Bagaimana pun dan atas dasar apa pun tidak ada ruang untuk menolak pengakuan
dan pemenuhan hak-hak remaja. Bagaimana pun juga masa depan Indonesia akan
dipegang oleh 62 juta orang remaja kita. Dan bagaimana nasib 62 juta remaja ini
di masa datang sangat ditentukan dari apa yang kita periapkan untuk mereka hari
ini. Generasi yang memiliki pendidikan dan kesehatan yang baik akan menjadi
sumber daya yang potensial untuk mendukung pembangunan berkelanjutan.
Sebaliknya, jika mereka sakit dan tidak terdidik maka akan menjadi beban negara
yang sangat berat.
Tiga pertanyaan besar untuk direnungi
bersama adalah: Sudahkah kita peduli kepada remaja? Sudahkah kita mendukung
remaja? Sudahkah kita sayang remaja?
Sebenarnya, apa sih masalah yang sering membuat gundah
remaja???? Kalau ditanya, banyak yang hanya
mendelikkan mata, angkat bahu atau menggelengkan kepala. Entah karena malas
untuk dipikirkan atau pun terlalu rumit untuk dijawab. Tapi secara umum, ada
beberapa hal jika diuraikan :
1. Problem dengan teman Remaja sering dipusingkan dengan teman-teman sendiri. Di satu pihak mereka sangat butuh teman untuk jadi tempat curhat, ketawa ketiwi, rame bareng, main, gaul, atau jadi kebanggaan tersendiri kalau bisa gabung dengan teman-teman itu. Tapi di lain pihak, teman-teman yang sama bisa jadi persoalan ketika mulai ada ketidaksamaan yang sulit dijembatani tanpa menipu diri
2. Problem cinta Jatuh cinta tidak selalu berjuta rasanya, karena banyak lika liku yang dihadapi. Jangan anggap remeh urusan patah hati, karena moment itu bisa membuka pintu berbagai persoalan yang selama ini ditekan, disembunyikan, diabaikan, dsb. Dengan catatan, jika di masa sebelumnya, remaja sudah punya persoalan tersendiri yg kompleks tapi di-repress habis.
3.Problem akademik Setiap remaja pasti ingin naik kelas, bahkan kalau bisa jadi juara. Tapi tidak mudah dapat nilai baik, selain pelajarannya sulit, disiplin diri lebih sulit lagi. Bellum lagi kalau banyak tugas kelompok dan tugas praktikum bagi yang sudah di SMU atau kuliah.kompetisi di sekolah, bisa menjadi motivator namun ada yang menganggapnya sebagai ancaman.

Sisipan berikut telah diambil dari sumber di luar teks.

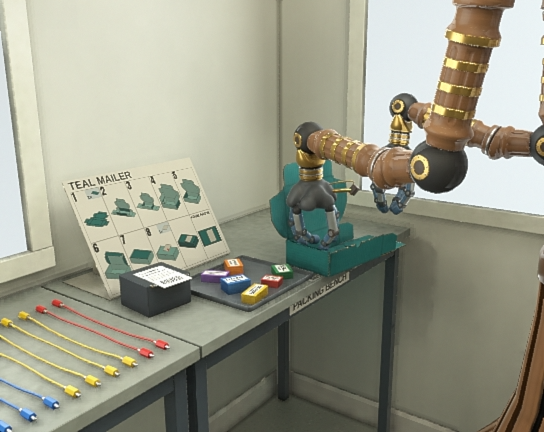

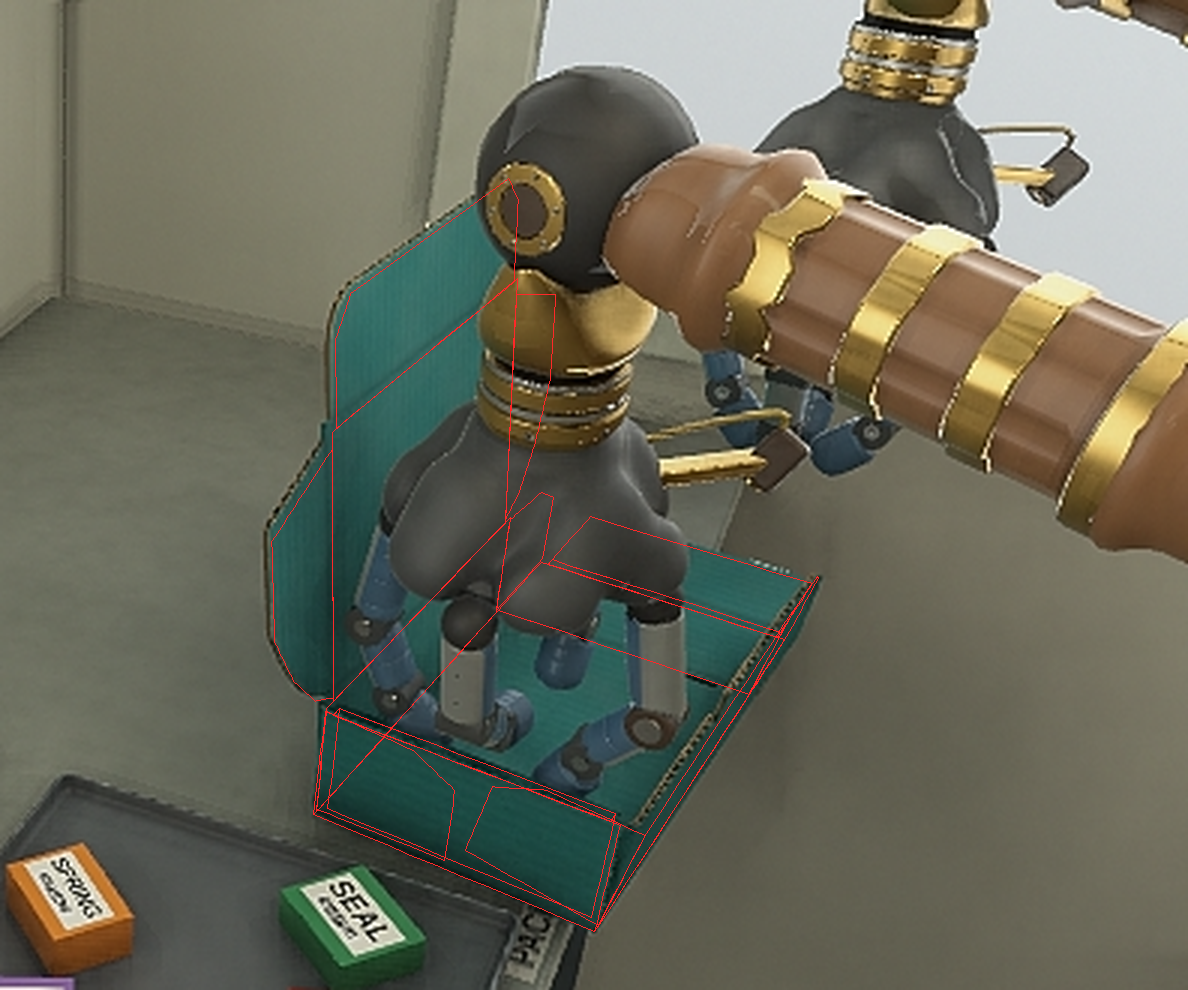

4. Problem dengan orang tua dan anggota keluarga lain Generation gap membuat komunikasi anak dengan orang tua sering on off bahkan kurang nyambung. Beda perspektif, beda pendapat, beda kesenangan, beda kebiasaan, dsb. Selain itu, remaja sering bersitegang dengan orangtua, merasa kurang dimengerti dan terpaksa nurut karena takut. Belum lagi jika orangtua atau anggota keluarga lain yg serumah mengalami masalah berat sampai berpengaruh pada yang lain.
5.Problem
diri sendiri Remaja sering
bingung dengan diri sendiri. Keinginan banyak, realisasi kurang.remaja juga
sering bertanya, “kenapa kok aku beda dengan dia?” “Kenapa aku selalu nggak PD
?” “Kenapa sih aku selalu berubah-ubah? Kenapa emosiku tidak stabil?” Dan masih
banyak persoalan yang berakar dari dalam diri. Mekanisme Pertahanan Diri
Tentu tidak mudah
menangani problem 5 dimensi. Jangankan remaja, orang dewasa sekalipun banyak
yang tidak sukses mengelola problem-problem tersebut. Tidak jarang, cara-cara
yang dilakukan untuk mengatasi problem malah menimbulkan problem baru.
Krisis dan masalah sering membuat perasaan kita jadi tidak enak, gelisah, sedih, marah, dsb. Hampir dipastikan ada reaksi spontan dari dalam diri untuk mengatasi ketidaknyamanan itu. Mulai dari tindakan ringan sampai ekstrim. Masalahnya, apakah tindakan itu menyelesaikan masalah, atau sekedar mengobati perasaan; atau keduanya, atau tidak keduanya – alias, tidak menyelesaikan masalah dan tidak juga mengobati perasaan.
Krisis dan masalah sering membuat perasaan kita jadi tidak enak, gelisah, sedih, marah, dsb. Hampir dipastikan ada reaksi spontan dari dalam diri untuk mengatasi ketidaknyamanan itu. Mulai dari tindakan ringan sampai ekstrim. Masalahnya, apakah tindakan itu menyelesaikan masalah, atau sekedar mengobati perasaan; atau keduanya, atau tidak keduanya – alias, tidak menyelesaikan masalah dan tidak juga mengobati perasaan.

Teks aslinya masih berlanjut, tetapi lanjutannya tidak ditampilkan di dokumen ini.